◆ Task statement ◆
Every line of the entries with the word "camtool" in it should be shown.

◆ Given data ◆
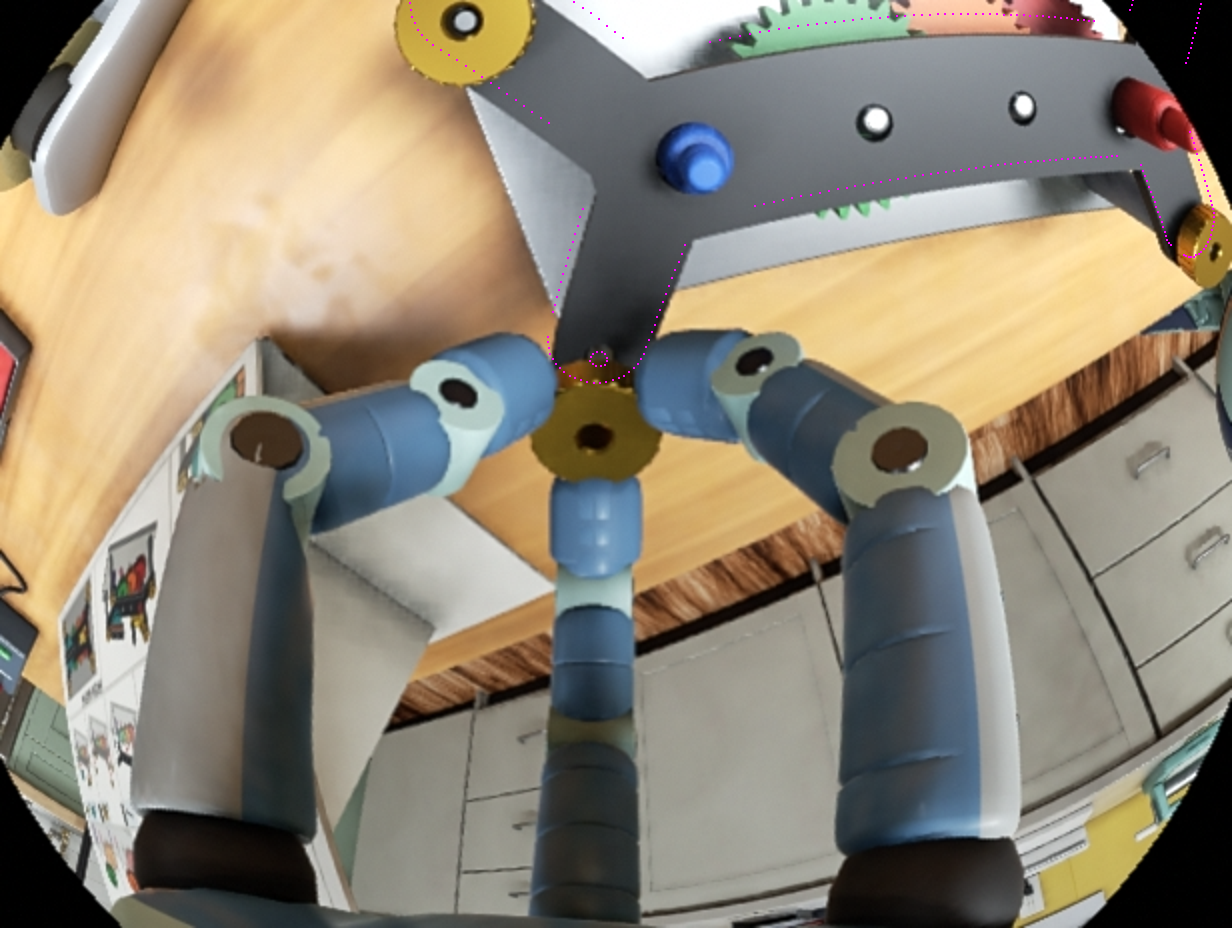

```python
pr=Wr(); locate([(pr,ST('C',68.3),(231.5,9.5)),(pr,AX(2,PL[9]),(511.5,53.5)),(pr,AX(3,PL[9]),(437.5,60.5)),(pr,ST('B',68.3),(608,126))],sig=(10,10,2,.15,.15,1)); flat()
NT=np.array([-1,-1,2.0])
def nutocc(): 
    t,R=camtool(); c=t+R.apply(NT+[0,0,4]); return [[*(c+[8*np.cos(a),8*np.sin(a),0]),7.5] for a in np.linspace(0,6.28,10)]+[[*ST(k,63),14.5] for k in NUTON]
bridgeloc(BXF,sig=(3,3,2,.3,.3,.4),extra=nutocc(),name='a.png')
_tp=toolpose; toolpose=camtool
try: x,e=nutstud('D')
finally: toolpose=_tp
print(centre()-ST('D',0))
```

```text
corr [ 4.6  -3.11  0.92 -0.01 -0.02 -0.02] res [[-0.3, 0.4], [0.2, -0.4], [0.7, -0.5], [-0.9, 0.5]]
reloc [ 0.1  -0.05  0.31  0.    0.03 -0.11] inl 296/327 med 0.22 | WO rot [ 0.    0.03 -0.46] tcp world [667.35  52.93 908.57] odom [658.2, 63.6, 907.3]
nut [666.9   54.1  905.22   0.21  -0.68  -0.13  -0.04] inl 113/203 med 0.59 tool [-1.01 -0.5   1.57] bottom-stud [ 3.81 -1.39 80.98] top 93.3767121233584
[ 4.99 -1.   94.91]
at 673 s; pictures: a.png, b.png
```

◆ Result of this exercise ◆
    t,R=camtool(); c=t+R.apply(NT+[0,0,4]); return [[*(c+[8*np.cos(a),8*np.sin(a),0]),7.5] for a in np.linspace(0,6.28,10)]+[[*ST(k,63),14.5] for k in NUTON]
_tp=toolpose; toolpose=camtool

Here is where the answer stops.